THE EMPTY TOMB IS FULL OF MEANING

Ordinarily empty is not good. An empty gas tank won’t get you anywhere. Cupboards that are empty won’t satisfy your hunger. A wallet or purse that is empty won’t pay the bills. Initially, the empty tomb didn’t look good to Mary Magdalene either. A living Jesus was never a possibility for her. Mary Magdalene saw Jesus die. She saw the soldiers make sure when they pierced his side. Mary watched Joseph and Nicodemus take the lifeless body of Jesus down from the cross, wrap the body in linen and placed it in the tomb. When the stone was rolled over the entrance Mary could no longer deny what she couldn’t believe. Jesus was dead.

Jesus had done so much for Mary.

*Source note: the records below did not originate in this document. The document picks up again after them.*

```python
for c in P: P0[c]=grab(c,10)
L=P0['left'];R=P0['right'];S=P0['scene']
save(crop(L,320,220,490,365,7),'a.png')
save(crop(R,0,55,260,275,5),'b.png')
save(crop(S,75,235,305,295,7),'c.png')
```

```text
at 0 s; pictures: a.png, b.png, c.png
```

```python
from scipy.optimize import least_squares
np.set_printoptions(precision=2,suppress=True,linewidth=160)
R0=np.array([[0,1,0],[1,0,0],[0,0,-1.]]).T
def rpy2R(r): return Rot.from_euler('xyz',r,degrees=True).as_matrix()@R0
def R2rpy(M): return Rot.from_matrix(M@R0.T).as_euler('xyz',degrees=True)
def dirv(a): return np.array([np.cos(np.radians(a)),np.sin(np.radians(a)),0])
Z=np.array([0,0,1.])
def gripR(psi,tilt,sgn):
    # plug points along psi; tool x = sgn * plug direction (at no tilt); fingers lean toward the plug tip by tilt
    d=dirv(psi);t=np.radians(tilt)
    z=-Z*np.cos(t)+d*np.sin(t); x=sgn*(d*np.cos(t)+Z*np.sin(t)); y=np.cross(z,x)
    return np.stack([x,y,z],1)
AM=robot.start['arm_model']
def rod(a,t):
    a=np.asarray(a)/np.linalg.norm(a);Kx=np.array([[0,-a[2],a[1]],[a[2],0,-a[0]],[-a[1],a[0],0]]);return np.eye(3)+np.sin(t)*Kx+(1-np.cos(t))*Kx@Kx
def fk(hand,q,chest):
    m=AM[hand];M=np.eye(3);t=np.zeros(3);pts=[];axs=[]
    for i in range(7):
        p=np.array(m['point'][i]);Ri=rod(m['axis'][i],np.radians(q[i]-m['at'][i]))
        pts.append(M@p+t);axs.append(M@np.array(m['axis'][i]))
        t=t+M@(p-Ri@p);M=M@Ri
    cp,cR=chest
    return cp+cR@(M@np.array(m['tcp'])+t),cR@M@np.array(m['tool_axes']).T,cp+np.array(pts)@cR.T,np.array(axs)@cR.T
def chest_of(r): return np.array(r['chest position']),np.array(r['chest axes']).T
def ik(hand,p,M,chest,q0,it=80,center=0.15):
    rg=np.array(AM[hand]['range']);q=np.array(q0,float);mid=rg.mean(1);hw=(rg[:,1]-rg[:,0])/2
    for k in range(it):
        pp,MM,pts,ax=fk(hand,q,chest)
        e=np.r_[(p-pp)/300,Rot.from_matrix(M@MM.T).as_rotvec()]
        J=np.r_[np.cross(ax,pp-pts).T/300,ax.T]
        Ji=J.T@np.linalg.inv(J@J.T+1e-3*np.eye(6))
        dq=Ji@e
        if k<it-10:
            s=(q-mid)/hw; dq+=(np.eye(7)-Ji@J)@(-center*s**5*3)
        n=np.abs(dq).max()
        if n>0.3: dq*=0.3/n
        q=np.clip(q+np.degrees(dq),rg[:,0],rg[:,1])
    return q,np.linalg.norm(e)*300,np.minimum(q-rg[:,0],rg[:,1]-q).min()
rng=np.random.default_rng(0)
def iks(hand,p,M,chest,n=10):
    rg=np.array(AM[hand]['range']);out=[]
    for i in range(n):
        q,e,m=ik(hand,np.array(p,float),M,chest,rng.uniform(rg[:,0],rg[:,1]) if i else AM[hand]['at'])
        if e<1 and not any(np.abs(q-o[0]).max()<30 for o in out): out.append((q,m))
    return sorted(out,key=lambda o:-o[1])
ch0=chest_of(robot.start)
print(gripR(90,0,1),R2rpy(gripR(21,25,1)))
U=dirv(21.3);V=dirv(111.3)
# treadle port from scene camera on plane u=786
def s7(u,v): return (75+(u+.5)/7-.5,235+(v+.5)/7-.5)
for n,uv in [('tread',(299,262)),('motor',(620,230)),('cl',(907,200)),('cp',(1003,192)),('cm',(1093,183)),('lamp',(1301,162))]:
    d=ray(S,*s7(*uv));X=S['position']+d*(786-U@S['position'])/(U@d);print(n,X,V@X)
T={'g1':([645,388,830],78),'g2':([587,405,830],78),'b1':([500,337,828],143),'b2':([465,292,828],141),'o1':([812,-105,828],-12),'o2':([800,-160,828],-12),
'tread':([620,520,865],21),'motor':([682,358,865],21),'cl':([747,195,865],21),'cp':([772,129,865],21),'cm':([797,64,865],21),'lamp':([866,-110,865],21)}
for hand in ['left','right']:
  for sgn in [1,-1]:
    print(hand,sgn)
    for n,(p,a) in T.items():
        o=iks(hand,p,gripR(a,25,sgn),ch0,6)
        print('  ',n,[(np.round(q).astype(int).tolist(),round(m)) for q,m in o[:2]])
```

The Bible says Jesus drove seven demons out of her body. When Jesus had done that, it was like he had given her life back to her. In return, Mary had dedicated her life to serving Jesus, and as Mary went to the tomb, she did so with the intention of serving him one last time by anointing his body with spices.

Mary’s heart was heavy as she went to the tomb, but her heart began to pound as soon as she saw the tomb. Something wasn’t right. The stone had been rolled away and Mary assumed the worst. She thought that someone, probably those bloodthirsty Jews, had stolen the body. And, later, as Mary Magdalene returned to the scene of what she thought was a horrendous crime, Mary was inconsolable, so inconsolable was Mary that the appearance and the conversation of angels did nothing for her. These angels, who had so scared the mighty guards at Jesus’ tomb that the Bible says they shook and became like dead men, were practically invisible to Mary, and so was Jesus. Mary thought Jesus was the gardener.   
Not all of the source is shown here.